Silver Oaks? Chateau Rothschild? La Fleur?
1989?
Got it.
OK. I confess that not all the corks come from bottles that I fully enjoyed by myself, my companions. I admit to pilfering corks from jobs where they would have ended up in the bin, pilfering not only corks but sips from decanters not quite empty. And what sips they were! Dregs from a bottle worth more than my monthly paycheck will not be swirled down the drain! Even if luxury goods are overpriced there is certainly something about a 30 year old bottle of wine heavy with sediment and- dare I say it- complexity. Not that I can tell notes of tobacco from notes of bourgeois hypocrisy. All I know is that it ain't Chuckie Shaw.

Most of the corks are my own. Enjoyed with friends on long evenings near the beach, in a crew mess, on a boat, with campfire ashes on our hands or the remnants of a fine French meal- snails and laughter and memories and all- lingering on our palates. It's not really about the names, it's about the experiences. The intimacy of finishing (or trying) a bottle over an evening of connection.

I have little trouble finishing a glass of wine, but many of my projects seem to go unfinished.
So what I am saying is that my corkboard, though minor, is a long sought after accomplishment. Sitting down to glue small pieces of tree to a larger piece of once cotton ball fluff stretched between more identifiable striated planks soft to staples and betraying every bruise to arching fiber is something. I sit and I glue I position I reminisce. And after staring at my pile (Ziploc) of corks for years, I am pleased with my progress. Soon I am able to hang my creation and post silly notes with slightly broken tacks. I create, I use, I go on to the next idea.

Which is huge. Usually I am stuck on ideas. They brew in my head for years, decades, clawing at my right hemisphere but stuck in my throat, my fingertips on keyboard clenching and resisting. How many ideas will go unbirthed, sequestered to corners, folds of cortex, memories of thoughts unrealized?
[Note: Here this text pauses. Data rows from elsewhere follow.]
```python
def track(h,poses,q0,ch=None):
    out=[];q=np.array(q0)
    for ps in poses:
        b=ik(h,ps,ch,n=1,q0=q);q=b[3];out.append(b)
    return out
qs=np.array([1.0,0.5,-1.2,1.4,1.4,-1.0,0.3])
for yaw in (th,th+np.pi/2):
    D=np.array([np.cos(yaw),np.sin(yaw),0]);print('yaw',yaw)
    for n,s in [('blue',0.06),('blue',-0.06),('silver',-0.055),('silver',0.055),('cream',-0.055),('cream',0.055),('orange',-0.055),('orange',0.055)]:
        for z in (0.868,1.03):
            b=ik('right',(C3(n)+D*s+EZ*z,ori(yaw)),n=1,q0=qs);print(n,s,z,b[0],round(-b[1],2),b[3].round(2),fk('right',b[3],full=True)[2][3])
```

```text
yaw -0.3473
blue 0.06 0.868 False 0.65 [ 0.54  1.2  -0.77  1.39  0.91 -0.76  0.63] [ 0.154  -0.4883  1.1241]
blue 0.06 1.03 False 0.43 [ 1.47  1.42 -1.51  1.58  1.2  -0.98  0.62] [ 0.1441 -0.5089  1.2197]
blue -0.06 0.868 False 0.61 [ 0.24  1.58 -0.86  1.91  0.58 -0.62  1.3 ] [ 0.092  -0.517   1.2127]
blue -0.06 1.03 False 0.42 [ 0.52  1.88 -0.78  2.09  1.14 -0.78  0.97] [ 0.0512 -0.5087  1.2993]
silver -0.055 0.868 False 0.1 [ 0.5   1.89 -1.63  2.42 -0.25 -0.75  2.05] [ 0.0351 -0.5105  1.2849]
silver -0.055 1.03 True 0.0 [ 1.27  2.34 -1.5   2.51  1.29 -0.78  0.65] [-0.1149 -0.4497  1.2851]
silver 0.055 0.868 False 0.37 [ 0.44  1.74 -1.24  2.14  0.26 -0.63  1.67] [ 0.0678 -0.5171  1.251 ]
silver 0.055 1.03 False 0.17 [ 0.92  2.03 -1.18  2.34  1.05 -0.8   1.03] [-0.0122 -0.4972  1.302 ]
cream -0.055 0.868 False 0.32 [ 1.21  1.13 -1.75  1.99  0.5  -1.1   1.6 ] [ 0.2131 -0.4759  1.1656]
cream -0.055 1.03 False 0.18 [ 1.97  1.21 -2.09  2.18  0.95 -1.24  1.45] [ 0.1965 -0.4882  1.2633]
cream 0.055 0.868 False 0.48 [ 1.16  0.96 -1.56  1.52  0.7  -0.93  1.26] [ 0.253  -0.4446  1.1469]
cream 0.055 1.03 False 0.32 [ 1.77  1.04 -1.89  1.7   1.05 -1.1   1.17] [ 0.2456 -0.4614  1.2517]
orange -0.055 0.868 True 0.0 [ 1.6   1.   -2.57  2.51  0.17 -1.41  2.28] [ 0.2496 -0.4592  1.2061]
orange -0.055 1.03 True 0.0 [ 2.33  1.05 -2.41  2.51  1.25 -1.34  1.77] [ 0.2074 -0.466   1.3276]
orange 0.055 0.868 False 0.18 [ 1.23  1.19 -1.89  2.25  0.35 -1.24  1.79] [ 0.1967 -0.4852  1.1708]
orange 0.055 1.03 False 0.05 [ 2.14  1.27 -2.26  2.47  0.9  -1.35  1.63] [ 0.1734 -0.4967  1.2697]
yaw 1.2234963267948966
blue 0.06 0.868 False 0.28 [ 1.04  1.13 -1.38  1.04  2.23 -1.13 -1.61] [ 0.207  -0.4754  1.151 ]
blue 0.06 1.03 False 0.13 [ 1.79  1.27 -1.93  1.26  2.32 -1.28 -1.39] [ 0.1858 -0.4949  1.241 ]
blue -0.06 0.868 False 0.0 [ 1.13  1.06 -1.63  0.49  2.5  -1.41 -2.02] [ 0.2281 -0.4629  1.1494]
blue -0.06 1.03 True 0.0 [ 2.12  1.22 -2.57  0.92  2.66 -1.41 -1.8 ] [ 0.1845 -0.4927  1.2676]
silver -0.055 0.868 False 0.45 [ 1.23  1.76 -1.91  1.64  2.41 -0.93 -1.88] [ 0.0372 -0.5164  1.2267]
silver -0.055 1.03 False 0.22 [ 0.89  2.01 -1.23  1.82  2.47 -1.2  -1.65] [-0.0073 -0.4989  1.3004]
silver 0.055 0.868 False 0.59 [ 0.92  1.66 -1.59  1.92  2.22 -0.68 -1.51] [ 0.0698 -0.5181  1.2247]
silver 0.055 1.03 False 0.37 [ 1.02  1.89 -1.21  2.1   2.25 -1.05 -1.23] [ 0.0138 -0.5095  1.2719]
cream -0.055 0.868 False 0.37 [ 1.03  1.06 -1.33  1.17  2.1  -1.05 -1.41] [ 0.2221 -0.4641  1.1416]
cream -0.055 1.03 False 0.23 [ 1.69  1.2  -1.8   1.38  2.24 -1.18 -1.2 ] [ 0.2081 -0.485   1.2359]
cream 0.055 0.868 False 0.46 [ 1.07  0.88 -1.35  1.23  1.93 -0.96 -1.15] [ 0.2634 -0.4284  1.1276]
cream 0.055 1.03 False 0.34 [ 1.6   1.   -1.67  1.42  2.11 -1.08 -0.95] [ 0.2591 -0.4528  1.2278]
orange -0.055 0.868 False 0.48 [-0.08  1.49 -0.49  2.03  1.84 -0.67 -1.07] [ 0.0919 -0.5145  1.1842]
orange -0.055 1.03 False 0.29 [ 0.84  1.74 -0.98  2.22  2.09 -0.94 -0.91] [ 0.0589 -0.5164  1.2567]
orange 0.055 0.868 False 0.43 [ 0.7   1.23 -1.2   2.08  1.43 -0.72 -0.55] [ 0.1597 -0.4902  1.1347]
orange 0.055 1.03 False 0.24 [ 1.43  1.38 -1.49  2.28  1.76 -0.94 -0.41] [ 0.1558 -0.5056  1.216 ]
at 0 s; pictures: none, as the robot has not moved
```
But the levy must burst someday and I am ready for the flood.
The corkboard (silly, insignificant, beautiful, practical) is a start. A bulletin (board) for renewed creativity, postings of feelings thoughts intentions.

Some ideas are better forgotten, for sure. But the question still lingers late into the night when I think of myself at 21 3am on a Tuesday New York morning pounding at keys unable (thankfully) to sandbag the stirrings...

At 33: What's next?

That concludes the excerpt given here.